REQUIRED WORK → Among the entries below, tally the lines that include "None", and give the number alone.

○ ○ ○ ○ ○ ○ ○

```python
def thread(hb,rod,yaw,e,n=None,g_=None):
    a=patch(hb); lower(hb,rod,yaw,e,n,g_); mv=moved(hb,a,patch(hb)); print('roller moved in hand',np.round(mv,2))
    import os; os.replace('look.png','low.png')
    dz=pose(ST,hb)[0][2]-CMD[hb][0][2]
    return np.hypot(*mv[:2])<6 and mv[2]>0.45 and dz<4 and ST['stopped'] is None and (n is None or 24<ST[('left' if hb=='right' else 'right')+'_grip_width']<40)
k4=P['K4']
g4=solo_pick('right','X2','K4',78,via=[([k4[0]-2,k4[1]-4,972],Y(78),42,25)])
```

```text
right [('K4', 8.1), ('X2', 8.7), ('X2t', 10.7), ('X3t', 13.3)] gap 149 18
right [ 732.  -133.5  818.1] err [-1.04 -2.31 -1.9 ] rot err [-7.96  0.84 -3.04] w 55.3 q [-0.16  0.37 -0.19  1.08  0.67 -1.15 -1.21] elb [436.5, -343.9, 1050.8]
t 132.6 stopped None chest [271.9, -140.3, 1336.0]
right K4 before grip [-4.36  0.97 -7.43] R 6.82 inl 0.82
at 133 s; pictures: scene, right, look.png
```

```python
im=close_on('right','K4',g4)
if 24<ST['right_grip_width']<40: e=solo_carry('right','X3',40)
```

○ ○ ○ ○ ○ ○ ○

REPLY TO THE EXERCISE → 3